Insalata di Seppie e Patate
Sadly the period for fresh peas and fresh favas has past here in Puglia, but for the short time that it lasted, we enjoyed them enormously. Fava beans aren’t a legume that I was familiar with before I moved to Italy, but they were a wonderful discovery, raw and freshly shelled, dried and cooked into a purée or blanched and thrown into a gorgeous seafood salad. I am always looking for new ways to make a salad out of seafood and this Pugliese recipe was perfect for the season. I also found these lovely little fingerling potatoes and couldn’t resist using them, though I think the potato element of this salad would lend itself better had I peeled the potatoes.

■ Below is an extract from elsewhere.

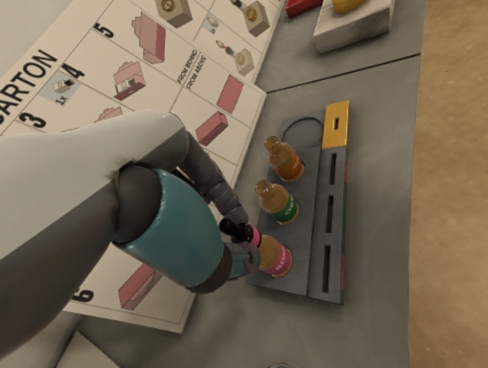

Insalata di Seppie e Patate
- 800 grams (1.75 lbs) cuttlefish, cut into rings or small cuttlefish
- 5 white potatoes
- 200 grams (1/2 lb.) shelled fresh peas
- 200 grams (1/2 lb.) shelled fresh fava beans
- 2 lemons
- 1 sprig of parsley, minced
- extra virgin olive oil
- salt and pepper to taste
Bring a pot of water to a boil, add a slice of lemon, 2 tablespoons of its juice and salt to the water. Rinse the cuttlefish well and boil for 30 minutes.

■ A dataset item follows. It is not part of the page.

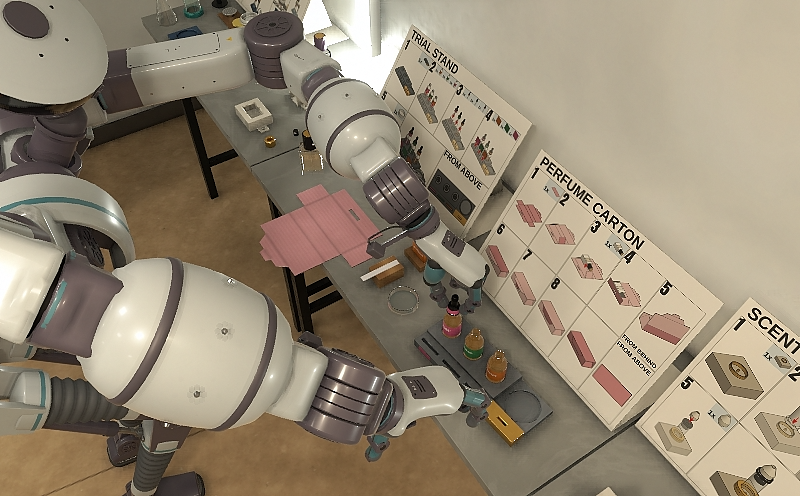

Clean and scrub the potatoes and boil in salted water and cook until tender when pierced with a fork. Drain and cool. I used little fingerling potatoes and didn’t peel them, just squished some of them with the back of a spoon. If using larger potatoes, once they have cooled, peel and cut into small pieces.
Rinse the peas and the fava beans and boil in salted water for 10 minutes. Drain and rinse under cold water to stop the cooking, an ice bath would work as well, if you have ice (we don’t at the moment).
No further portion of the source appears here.